A comprehensive macro-analysis on the immunization rate has been made for all the tested networks and it is shown in Table 2. For each network the minimum, the maximum and the mean relative errors among the four relative errors computed for each different target (5%, 10%, 15% and 30%) have been reported respectively in the e_min, e_max and e_avg columns. Moreover, for each network, the minimum, the maximum and the mean ratio between the reached immunization rate and the immunization target among the four ratio computed for each different target (5%, 10%, 15% and 30%) have been reported respectively in the r_min, r_max and r_avg columns. These values are computed considering a snapshot of the program execution at the time-step when reproduction is practically stopped according to the threshold
The results of the macroanalysis on the relative imm_rate error confirm more generally the detailed results shown in Fig. 8. It can be noted that the minimal relative errors are obtained, with the Gnutella, NET9 and Wiki-vote networks, while the Enron and Facebook networks show a much lower precision.
Results for convergence of reproduction and coverage rate appear to be sound and to scale over different domains and immunization rate. Further experiments with immunization targets will be necessary to understand which network features (e.g. Table 1) affect the precision to reach the immunization target for certain domains in order to incorporate these factors in the distributed estimate (4).
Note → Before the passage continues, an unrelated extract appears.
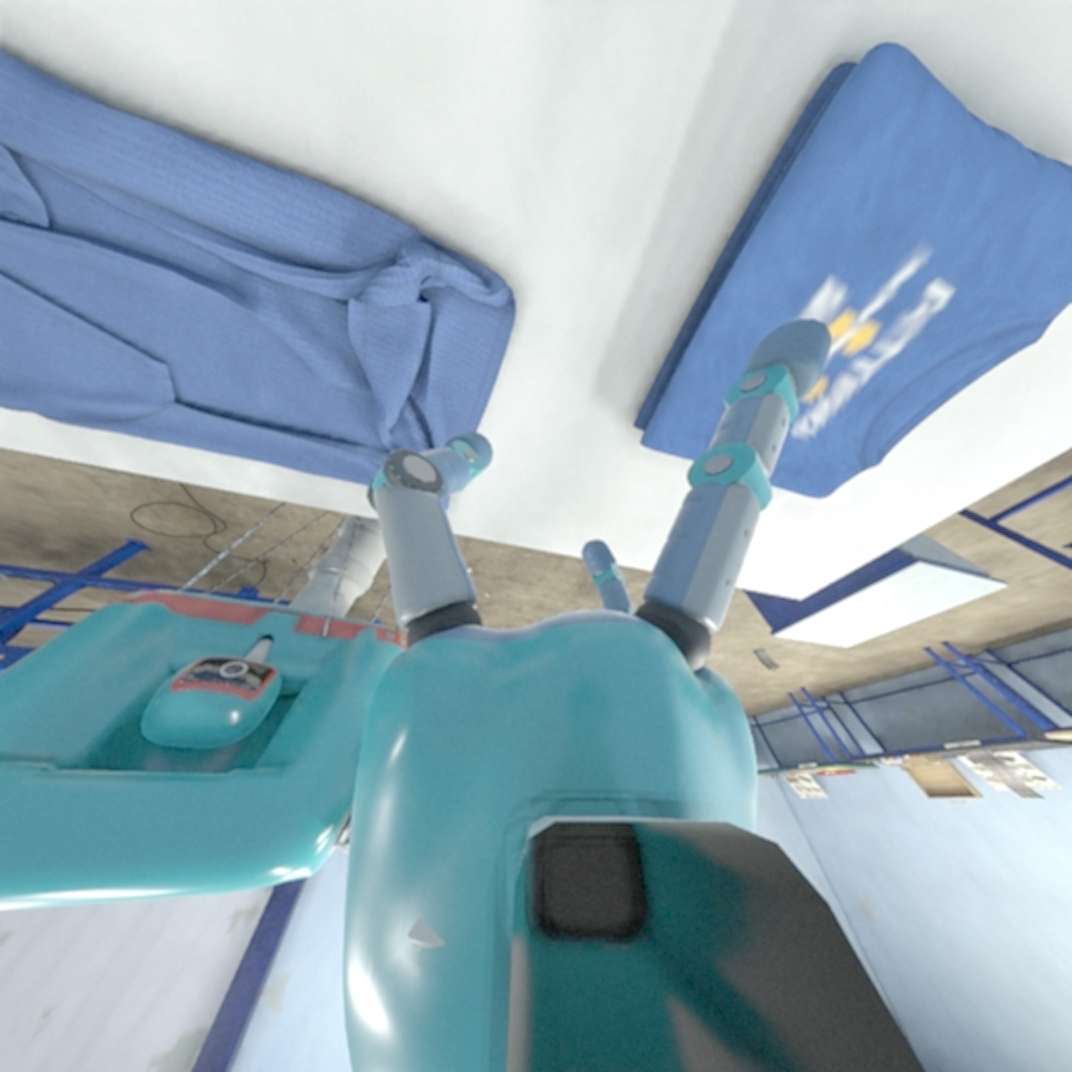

Conclusions and future work
A Self Regulating Autonomy Oriented (SR-AOC) immunization algorithm has been presented in this work. The entities self regulate their population while exploring the graph and maximizing the immunization rate. Distributed immunization strategies, previously proposed in the literature, rely on knowing the total number of network nodes for obtaining a target immunization rate, since they initially deploy on the network a fixed static number of entities. Differently from those proposals, our method allows to immunize networks of unknown size.
Experiments on widely accepted datasets show that, when the entities population stabilizes, the coverage rate converges to the optimum. Tests on different networks confirm the scalability of the Self Regulating approach regardless of the type and the size of the network.
Further work is needed to improve the precision of the method with respect the reachability of the immunization target. Ongoing work is investigating tuning methods for the reproduction phase in order to avoid the sharp gap observed on the population growth among two consecutive steps of the algorithm. In some cases even a single reproductive step of a large number of entities can negatively affect the precision by largely exceeding the target. A smoother growth of the population could be obtained by randomizing the reproduction phase which is currently deterministically activated by a strict threshold. In order to improve the convergence to zero of the reproduction rate, it will be also worth considering the introduction of entity elimination action. This is to avoid the phenomenon of continuous, although slow, population growth because of the reproduction of few entities.